— Ну и что теперь? — спросил настойчивый кардинал.
— Что, простите? — поднимая на него глаза, переспросил Мортати. Он настолько погрузился в собственные мысли, что не слышал вопроса.
— Они опаздывают! Что мы будем делать?
— А что мы можем сделать? — вопросом на вопрос ответил Мортати. — Нам остается только ждать. И верить.
Кардиналу, которого ответ «великого выборщика» совершенно не устроил, оставалось лишь молча отступить в тень.
Мортати некоторое время стоял молча, потирая пальцем висок. Он понимал, что прежде всего следовало привести в порядок мысли. «Итак, что же нам действительно делать?» — подумал он, бросив взгляд на недавно обновленные фрески Микеланджело на стене над алтарем. Вид Страшного суда в изображении гениального художника его вовсе не успокоил. На огромной, высотой в пятьдесят футов, картине Иисус отделял праведников от грешников, отправляя последних в ад. На фреске были изображены освежеванная плоть и охваченные пламенем тела. Микеланджело отправил в ад даже одного из своих врагов, украсив его при этом огромными ослиными ушами. Мопассан однажды заметил, что фреска выглядит так, словно ее написал какой-то невежественный истопник для карнавального павильона, в котором демонстрируют греко-римскую борьбу.

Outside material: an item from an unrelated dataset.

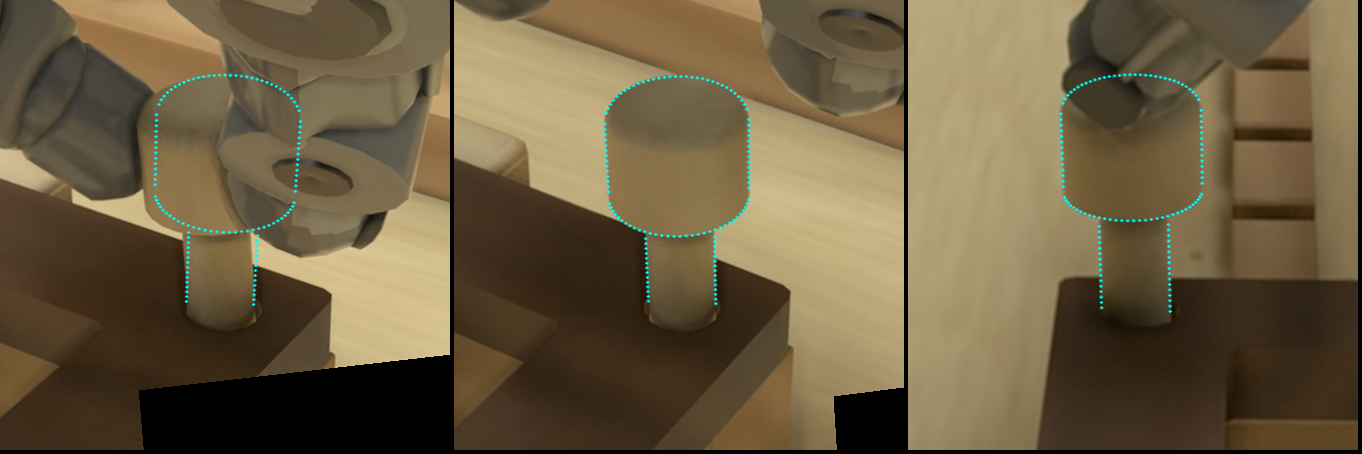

И Мортати в глубине души соглашался с великим писателем.
Глава 43
Лэнгдон неподвижно стоял у пуленепробиваемого окна папского кабинета и смотрел на скопище принадлежащих прессе транспортных средств. Жутковатая телефонная беседа вызвала у него странное ощущение. Братство «Иллюминати» казалось ему какой-то гигантской змеей, вырвавшейся из бездны истории, чтобы задушить в тисках своих колец древнего врага. Никаких условий. Никаких требований. Никаких переговоров. Всего лишь возмездие. Все очень просто. Смертельный захват становится все сильнее и сильнее. Месть, которая готовилась четыреста лет. Создавалось впечатление, что наука, несколько веков бывшая жертвой преследований, наносит наконец ответный удар.
Камерарий стоял у своего стола, устремив невидящий взгляд на телефонный аппарат. Первым молчание нарушил Оливетти.
— Карло… — сказал он, впервые обращаясь к камерарию по имени, и его голос звучал совсем не по-военному; так, как говорил коммандер, мог говорить только близкий друг. — Двадцать четыре года назад я поклялся защищать этот кабинет и его обитателей. И вот теперь я обесчещен.
— Вы и я, — покачав головой, произнес камерарий, — служим Богу, пусть и по-разному. И если человек служит Ему верно, то никакие обстоятельства не могут его обесчестить.
— Но как? Я не могу представить… как это могло случиться… Сложившееся положение… — Оливетти выглядел совершенно подавленным.